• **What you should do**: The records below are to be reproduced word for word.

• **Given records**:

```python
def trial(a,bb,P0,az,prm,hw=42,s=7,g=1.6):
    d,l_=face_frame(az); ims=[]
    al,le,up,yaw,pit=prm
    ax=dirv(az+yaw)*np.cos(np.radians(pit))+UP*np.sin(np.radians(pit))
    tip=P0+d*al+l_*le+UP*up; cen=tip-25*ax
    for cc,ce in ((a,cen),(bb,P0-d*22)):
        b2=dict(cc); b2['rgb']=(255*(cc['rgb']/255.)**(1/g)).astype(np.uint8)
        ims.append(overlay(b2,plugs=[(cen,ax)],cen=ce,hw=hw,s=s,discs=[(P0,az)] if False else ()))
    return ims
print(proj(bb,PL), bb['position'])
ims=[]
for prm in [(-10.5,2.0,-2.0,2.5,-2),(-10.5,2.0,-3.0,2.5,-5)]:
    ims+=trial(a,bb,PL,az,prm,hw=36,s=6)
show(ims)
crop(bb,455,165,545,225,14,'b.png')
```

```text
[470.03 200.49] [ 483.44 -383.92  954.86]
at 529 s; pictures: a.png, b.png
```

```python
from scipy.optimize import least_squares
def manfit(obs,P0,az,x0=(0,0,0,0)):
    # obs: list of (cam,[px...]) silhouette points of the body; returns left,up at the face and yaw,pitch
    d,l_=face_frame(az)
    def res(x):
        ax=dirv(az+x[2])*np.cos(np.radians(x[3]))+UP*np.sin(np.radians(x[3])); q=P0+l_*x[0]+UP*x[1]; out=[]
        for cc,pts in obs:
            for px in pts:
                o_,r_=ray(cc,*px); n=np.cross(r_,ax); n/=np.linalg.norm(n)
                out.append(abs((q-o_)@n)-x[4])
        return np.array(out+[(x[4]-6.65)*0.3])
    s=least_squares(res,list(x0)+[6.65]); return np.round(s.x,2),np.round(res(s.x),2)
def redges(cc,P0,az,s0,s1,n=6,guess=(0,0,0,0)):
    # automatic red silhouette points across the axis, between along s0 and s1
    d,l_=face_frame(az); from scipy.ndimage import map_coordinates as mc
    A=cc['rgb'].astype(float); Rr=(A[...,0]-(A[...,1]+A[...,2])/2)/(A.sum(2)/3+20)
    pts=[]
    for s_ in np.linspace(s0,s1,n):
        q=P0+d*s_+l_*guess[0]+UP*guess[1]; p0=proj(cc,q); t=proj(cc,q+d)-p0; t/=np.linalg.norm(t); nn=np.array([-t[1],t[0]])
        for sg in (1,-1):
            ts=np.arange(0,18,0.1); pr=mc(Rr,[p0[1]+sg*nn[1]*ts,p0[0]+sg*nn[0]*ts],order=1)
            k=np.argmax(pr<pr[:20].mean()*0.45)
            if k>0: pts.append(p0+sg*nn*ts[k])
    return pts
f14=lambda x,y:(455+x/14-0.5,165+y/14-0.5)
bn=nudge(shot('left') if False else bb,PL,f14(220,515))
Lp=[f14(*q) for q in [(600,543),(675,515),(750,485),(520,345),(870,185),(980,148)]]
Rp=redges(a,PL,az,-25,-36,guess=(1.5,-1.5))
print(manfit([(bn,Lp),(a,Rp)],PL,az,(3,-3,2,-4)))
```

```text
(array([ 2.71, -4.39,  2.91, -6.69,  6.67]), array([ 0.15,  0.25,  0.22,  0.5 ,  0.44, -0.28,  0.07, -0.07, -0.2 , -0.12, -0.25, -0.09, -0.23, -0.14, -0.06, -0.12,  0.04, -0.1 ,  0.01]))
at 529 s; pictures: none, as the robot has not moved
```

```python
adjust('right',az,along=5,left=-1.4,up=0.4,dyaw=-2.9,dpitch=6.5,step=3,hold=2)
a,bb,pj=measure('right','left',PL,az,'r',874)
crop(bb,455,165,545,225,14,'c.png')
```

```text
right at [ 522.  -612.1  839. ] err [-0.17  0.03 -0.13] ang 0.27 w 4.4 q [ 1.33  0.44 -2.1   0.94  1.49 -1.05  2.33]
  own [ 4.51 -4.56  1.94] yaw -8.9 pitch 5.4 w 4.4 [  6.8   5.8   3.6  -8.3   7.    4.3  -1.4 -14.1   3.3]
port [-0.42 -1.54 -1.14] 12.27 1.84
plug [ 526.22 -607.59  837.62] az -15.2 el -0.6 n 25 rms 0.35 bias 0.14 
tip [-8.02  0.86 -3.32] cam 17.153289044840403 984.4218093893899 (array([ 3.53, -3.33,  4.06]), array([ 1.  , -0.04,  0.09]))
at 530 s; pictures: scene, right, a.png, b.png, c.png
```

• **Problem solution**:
```python
def trial(a,bb,P0,az,prm,hw=42,s=7,g=1.6):
    d,l_=face_frame(az); ims=[]
    al,le,up,yaw,pit=prm
    ax=dirv(az+yaw)*np.cos(np.radians(pit))+UP*np.sin(np.radians(pit))
    tip=P0+d*al+l_*le+UP*up; cen=tip-25*ax
    for cc,ce in ((a,cen),(bb,P0-d*22)):
        b2=dict(cc); b2['rgb']=(255*(cc['rgb']/255.)**(1/g)).astype(np.uint8)
        ims.append(overlay(b2,plugs=[(cen,ax)],cen=ce,hw=hw,s=s,discs=[(P0,az)] if False else ()))
    return ims
print(proj(bb,PL), bb['position'])
ims=[]
for prm in [(-10.5,2.0,-2.0,2.5,-2),(-10.5,2.0,-3.0,2.5,-5)]:
    ims+=trial(a,bb,PL,az,prm,hw=36,s=6)
show(ims)
crop(bb,455,165,545,225,14,'b.png')
```

```text
[470.03 200.49] [ 483.44 -383.92  954.86]
at 529 s; pictures: a.png, b.png
```

```python
from scipy.optimize import least_squares
def manfit(obs,P0,az,x0=(0,0,0,0)):
    # obs: list of (cam,[px...]) silhouette points of the body; returns left,up at the face and yaw,pitch
    d,l_=face_frame(az)
    def res(x):
        ax=dirv(az+x[2])*np.cos(np.radians(x[3]))+UP*np.sin(np.radians(x[3])); q=P0+l_*x[0]+UP*x[1]; out=[]
        for cc,pts in obs:
            for px in pts:
                o_,r_=ray(cc,*px); n=np.cross(r_,ax); n/=np.linalg.norm(n)
                out.append(abs((q-o_)@n)-x[4])
        return np.array(out+[(x[4]-6.65)*0.3])
    s=least_squares(res,list(x0)+[6.65]); return np.round(s.x,2),np.round(res(s.x),2)
def redges(cc,P0,az,s0,s1,n=6,guess=(0,0,0,0)):
    # automatic red silhouette points across the axis, between along s0 and s1
    d,l_=face_frame(az); from scipy.ndimage import map_coordinates as mc
    A=cc['rgb'].astype(float); Rr=(A[...,0]-(A[...,1]+A[...,2])/2)/(A.sum(2)/3+20)
    pts=[]
    for s_ in np.linspace(s0,s1,n):
        q=P0+d*s_+l_*guess[0]+UP*guess[1]; p0=proj(cc,q); t=proj(cc,q+d)-p0; t/=np.linalg.norm(t); nn=np.array([-t[1],t[0]])
        for sg in (1,-1):
            ts=np.arange(0,18,0.1); pr=mc(Rr,[p0[1]+sg*nn[1]*ts,p0[0]+sg*nn[0]*ts],order=1)
            k=np.argmax(pr<pr[:20].mean()*0.45)
            if k>0: pts.append(p0+sg*nn*ts[k])
    return pts
f14=lambda x,y:(455+x/14-0.5,165+y/14-0.5)
bn=nudge(shot('left') if False else bb,PL,f14(220,515))
Lp=[f14(*q) for q in [(600,543),(675,515),(750,485),(520,345),(870,185),(980,148)]]
Rp=redges(a,PL,az,-25,-36,guess=(1.5,-1.5))
print(manfit([(bn,Lp),(a,Rp)],PL,az,(3,-3,2,-4)))
```

```text
(array([ 2.71, -4.39,  2.91, -6.69,  6.67]), array([ 0.15,  0.25,  0.22,  0.5 ,  0.44, -0.28,  0.07, -0.07, -0.2 , -0.12, -0.25, -0.09, -0.23, -0.14, -0.06, -0.12,  0.04, -0.1 ,  0.01]))
at 529 s; pictures: none, as the robot has not moved
```

```python
adjust('right',az,along=5,left=-1.4,up=0.4,dyaw=-2.9,dpitch=6.5,step=3,hold=2)
a,bb,pj=measure('right','left',PL,az,'r',874)
crop(bb,455,165,545,225,14,'c.png')
```

```text
right at [ 522.  -612.1  839. ] err [-0.17  0.03 -0.13] ang 0.27 w 4.4 q [ 1.33  0.44 -2.1   0.94  1.49 -1.05  2.33]
  own [ 4.51 -4.56  1.94] yaw -8.9 pitch 5.4 w 4.4 [  6.8   5.8   3.6  -8.3   7.    4.3  -1.4 -14.1   3.3]
port [-0.42 -1.54 -1.14] 12.27 1.84
plug [ 526.22 -607.59  837.62] az -15.2 el -0.6 n 25 rms 0.35 bias 0.14 
tip [-8.02  0.86 -3.32] cam 17.153289044840403 984.4218093893899 (array([ 3.53, -3.33,  4.06]), array([ 1.  , -0.04,  0.09]))
at 530 s; pictures: scene, right, a.png, b.png, c.png
```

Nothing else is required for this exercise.